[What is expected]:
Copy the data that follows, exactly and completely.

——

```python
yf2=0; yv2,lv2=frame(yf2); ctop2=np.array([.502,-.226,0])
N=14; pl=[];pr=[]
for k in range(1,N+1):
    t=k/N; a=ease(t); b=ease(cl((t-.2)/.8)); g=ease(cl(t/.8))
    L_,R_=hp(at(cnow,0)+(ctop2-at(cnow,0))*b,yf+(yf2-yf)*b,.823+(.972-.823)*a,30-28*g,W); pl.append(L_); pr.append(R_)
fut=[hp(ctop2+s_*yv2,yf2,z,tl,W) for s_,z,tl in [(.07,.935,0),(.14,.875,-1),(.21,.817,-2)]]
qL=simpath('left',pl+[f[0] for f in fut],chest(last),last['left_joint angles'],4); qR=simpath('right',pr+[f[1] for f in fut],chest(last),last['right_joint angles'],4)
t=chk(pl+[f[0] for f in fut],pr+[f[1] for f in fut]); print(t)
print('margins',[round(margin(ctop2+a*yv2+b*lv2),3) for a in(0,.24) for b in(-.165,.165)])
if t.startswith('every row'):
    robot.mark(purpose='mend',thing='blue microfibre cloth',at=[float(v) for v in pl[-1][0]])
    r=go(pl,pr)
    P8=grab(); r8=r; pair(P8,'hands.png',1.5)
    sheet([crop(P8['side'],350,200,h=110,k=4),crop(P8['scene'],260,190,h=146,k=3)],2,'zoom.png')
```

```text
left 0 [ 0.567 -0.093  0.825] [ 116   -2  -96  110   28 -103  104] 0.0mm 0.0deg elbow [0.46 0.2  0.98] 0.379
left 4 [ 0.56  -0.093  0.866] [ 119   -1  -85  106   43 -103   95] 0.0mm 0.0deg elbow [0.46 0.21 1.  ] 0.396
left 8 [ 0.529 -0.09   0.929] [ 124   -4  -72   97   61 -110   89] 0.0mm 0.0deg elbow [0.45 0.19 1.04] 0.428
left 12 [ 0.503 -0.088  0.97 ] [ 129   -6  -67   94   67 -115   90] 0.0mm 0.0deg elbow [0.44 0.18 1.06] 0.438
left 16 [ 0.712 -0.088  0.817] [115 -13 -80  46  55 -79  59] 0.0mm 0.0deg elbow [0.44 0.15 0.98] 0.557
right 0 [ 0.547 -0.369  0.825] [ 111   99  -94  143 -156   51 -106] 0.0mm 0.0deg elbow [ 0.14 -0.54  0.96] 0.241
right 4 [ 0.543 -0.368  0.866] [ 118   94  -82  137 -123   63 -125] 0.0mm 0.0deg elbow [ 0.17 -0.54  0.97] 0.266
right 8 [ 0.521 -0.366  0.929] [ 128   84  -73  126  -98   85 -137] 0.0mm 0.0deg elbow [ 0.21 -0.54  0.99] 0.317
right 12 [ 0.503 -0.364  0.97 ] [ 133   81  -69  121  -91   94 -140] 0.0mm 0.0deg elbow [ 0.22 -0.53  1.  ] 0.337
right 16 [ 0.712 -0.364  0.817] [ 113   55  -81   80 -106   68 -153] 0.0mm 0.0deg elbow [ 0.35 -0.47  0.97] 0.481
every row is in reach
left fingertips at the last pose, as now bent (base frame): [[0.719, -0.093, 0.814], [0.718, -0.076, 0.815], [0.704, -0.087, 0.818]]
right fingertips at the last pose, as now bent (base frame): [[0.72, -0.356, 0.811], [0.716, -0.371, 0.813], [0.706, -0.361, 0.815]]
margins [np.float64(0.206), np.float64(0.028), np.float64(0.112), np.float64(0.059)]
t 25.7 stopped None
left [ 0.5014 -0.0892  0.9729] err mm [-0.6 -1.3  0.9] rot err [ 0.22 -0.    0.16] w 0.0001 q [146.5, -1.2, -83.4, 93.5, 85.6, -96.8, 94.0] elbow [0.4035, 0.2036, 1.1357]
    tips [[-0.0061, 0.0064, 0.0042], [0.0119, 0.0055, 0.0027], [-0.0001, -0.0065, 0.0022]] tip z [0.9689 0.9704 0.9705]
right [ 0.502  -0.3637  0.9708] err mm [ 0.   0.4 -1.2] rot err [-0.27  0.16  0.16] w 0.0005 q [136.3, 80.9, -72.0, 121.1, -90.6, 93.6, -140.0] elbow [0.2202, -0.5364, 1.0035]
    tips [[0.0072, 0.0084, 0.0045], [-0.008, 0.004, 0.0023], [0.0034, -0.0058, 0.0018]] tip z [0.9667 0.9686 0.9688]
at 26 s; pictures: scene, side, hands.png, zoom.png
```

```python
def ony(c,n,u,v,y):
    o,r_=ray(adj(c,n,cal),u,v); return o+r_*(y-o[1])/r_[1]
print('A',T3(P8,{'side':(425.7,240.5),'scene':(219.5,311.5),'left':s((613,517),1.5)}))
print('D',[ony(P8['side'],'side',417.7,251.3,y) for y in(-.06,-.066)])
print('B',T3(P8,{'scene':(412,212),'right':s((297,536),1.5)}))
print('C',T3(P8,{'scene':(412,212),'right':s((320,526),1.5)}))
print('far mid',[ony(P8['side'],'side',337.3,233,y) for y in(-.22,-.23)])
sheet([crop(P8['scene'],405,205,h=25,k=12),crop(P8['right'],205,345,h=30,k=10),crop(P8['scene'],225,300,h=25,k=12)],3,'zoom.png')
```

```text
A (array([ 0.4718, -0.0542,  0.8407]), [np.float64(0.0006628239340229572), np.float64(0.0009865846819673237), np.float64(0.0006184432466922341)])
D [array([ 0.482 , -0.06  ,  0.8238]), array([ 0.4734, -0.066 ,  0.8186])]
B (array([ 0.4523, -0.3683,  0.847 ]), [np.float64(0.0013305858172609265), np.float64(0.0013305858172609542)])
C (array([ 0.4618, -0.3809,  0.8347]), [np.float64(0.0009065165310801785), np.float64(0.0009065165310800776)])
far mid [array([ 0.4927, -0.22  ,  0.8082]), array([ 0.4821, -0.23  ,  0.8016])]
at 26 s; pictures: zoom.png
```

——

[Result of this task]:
```python
yf2=0; yv2,lv2=frame(yf2); ctop2=np.array([.502,-.226,0])
N=14; pl=[];pr=[]
for k in range(1,N+1):
    t=k/N; a=ease(t); b=ease(cl((t-.2)/.8)); g=ease(cl(t/.8))
    L_,R_=hp(at(cnow,0)+(ctop2-at(cnow,0))*b,yf+(yf2-yf)*b,.823+(.972-.823)*a,30-28*g,W); pl.append(L_); pr.append(R_)
fut=[hp(ctop2+s_*yv2,yf2,z,tl,W) for s_,z,tl in [(.07,.935,0),(.14,.875,-1),(.21,.817,-2)]]
qL=simpath('left',pl+[f[0] for f in fut],chest(last),last['left_joint angles'],4); qR=simpath('right',pr+[f[1] for f in fut],chest(last),last['right_joint angles'],4)
t=chk(pl+[f[0] for f in fut],pr+[f[1] for f in fut]); print(t)
print('margins',[round(margin(ctop2+a*yv2+b*lv2),3) for a in(0,.24) for b in(-.165,.165)])
if t.startswith('every row'):
    robot.mark(purpose='mend',thing='blue microfibre cloth',at=[float(v) for v in pl[-1][0]])
    r=go(pl,pr)
    P8=grab(); r8=r; pair(P8,'hands.png',1.5)
    sheet([crop(P8['side'],350,200,h=110,k=4),crop(P8['scene'],260,190,h=146,k=3)],2,'zoom.png')
```

```text
left 0 [ 0.567 -0.093  0.825] [ 116   -2  -96  110   28 -103  104] 0.0mm 0.0deg elbow [0.46 0.2  0.98] 0.379
left 4 [ 0.56  -0.093  0.866] [ 119   -1  -85  106   43 -103   95] 0.0mm 0.0deg elbow [0.46 0.21 1.  ] 0.396
left 8 [ 0.529 -0.09   0.929] [ 124   -4  -72   97   61 -110   89] 0.0mm 0.0deg elbow [0.45 0.19 1.04] 0.428
left 12 [ 0.503 -0.088  0.97 ] [ 129   -6  -67   94   67 -115   90] 0.0mm 0.0deg elbow [0.44 0.18 1.06] 0.438
left 16 [ 0.712 -0.088  0.817] [115 -13 -80  46  55 -79  59] 0.0mm 0.0deg elbow [0.44 0.15 0.98] 0.557
right 0 [ 0.547 -0.369  0.825] [ 111   99  -94  143 -156   51 -106] 0.0mm 0.0deg elbow [ 0.14 -0.54  0.96] 0.241
right 4 [ 0.543 -0.368  0.866] [ 118   94  -82  137 -123   63 -125] 0.0mm 0.0deg elbow [ 0.17 -0.54  0.97] 0.266
right 8 [ 0.521 -0.366  0.929] [ 128   84  -73  126  -98   85 -137] 0.0mm 0.0deg elbow [ 0.21 -0.54  0.99] 0.317
right 12 [ 0.503 -0.364  0.97 ] [ 133   81  -69  121  -91   94 -140] 0.0mm 0.0deg elbow [ 0.22 -0.53  1.  ] 0.337
right 16 [ 0.712 -0.364  0.817] [ 113   55  -81   80 -106   68 -153] 0.0mm 0.0deg elbow [ 0.35 -0.47  0.97] 0.481
every row is in reach
left fingertips at the last pose, as now bent (base frame): [[0.719, -0.093, 0.814], [0.718, -0.076, 0.815], [0.704, -0.087, 0.818]]
right fingertips at the last pose, as now bent (base frame): [[0.72, -0.356, 0.811], [0.716, -0.371, 0.813], [0.706, -0.361, 0.815]]
margins [np.float64(0.206), np.float64(0.028), np.float64(0.112), np.float64(0.059)]
t 25.7 stopped None
left [ 0.5014 -0.0892  0.9729] err mm [-0.6 -1.3  0.9] rot err [ 0.22 -0.    0.16] w 0.0001 q [146.5, -1.2, -83.4, 93.5, 85.6, -96.8, 94.0] elbow [0.4035, 0.2036, 1.1357]
    tips [[-0.0061, 0.0064, 0.0042], [0.0119, 0.0055, 0.0027], [-0.0001, -0.0065, 0.0022]] tip z [0.9689 0.9704 0.9705]
right [ 0.502  -0.3637  0.9708] err mm [ 0.   0.4 -1.2] rot err [-0.27  0.16  0.16] w 0.0005 q [136.3, 80.9, -72.0, 121.1, -90.6, 93.6, -140.0] elbow [0.2202, -0.5364, 1.0035]
    tips [[0.0072, 0.0084, 0.0045], [-0.008, 0.004, 0.0023], [0.0034, -0.0058, 0.0018]] tip z [0.9667 0.9686 0.9688]
at 26 s; pictures: scene, side, hands.png, zoom.png
```

```python
def ony(c,n,u,v,y):
    o,r_=ray(adj(c,n,cal),u,v); return o+r_*(y-o[1])/r_[1]
print('A',T3(P8,{'side':(425.7,240.5),'scene':(219.5,311.5),'left':s((613,517),1.5)}))
print('D',[ony(P8['side'],'side',417.7,251.3,y) for y in(-.06,-.066)])
print('B',T3(P8,{'scene':(412,212),'right':s((297,536),1.5)}))
print('C',T3(P8,{'scene':(412,212),'right':s((320,526),1.5)}))
print('far mid',[ony(P8['side'],'side',337.3,233,y) for y in(-.22,-.23)])
sheet([crop(P8['scene'],405,205,h=25,k=12),crop(P8['right'],205,345,h=30,k=10),crop(P8['scene'],225,300,h=25,k=12)],3,'zoom.png')
```

```text
A (array([ 0.4718, -0.0542,  0.8407]), [np.float64(0.0006628239340229572), np.float64(0.0009865846819673237), np.float64(0.0006184432466922341)])
D [array([ 0.482 , -0.06  ,  0.8238]), array([ 0.4734, -0.066 ,  0.8186])]
B (array([ 0.4523, -0.3683,  0.847 ]), [np.float64(0.0013305858172609265), np.float64(0.0013305858172609542)])
C (array([ 0.4618, -0.3809,  0.8347]), [np.float64(0.0009065165310801785), np.float64(0.0009065165310800776)])
far mid [array([ 0.4927, -0.22  ,  0.8082]), array([ 0.4821, -0.23  ,  0.8016])]
at 26 s; pictures: zoom.png
```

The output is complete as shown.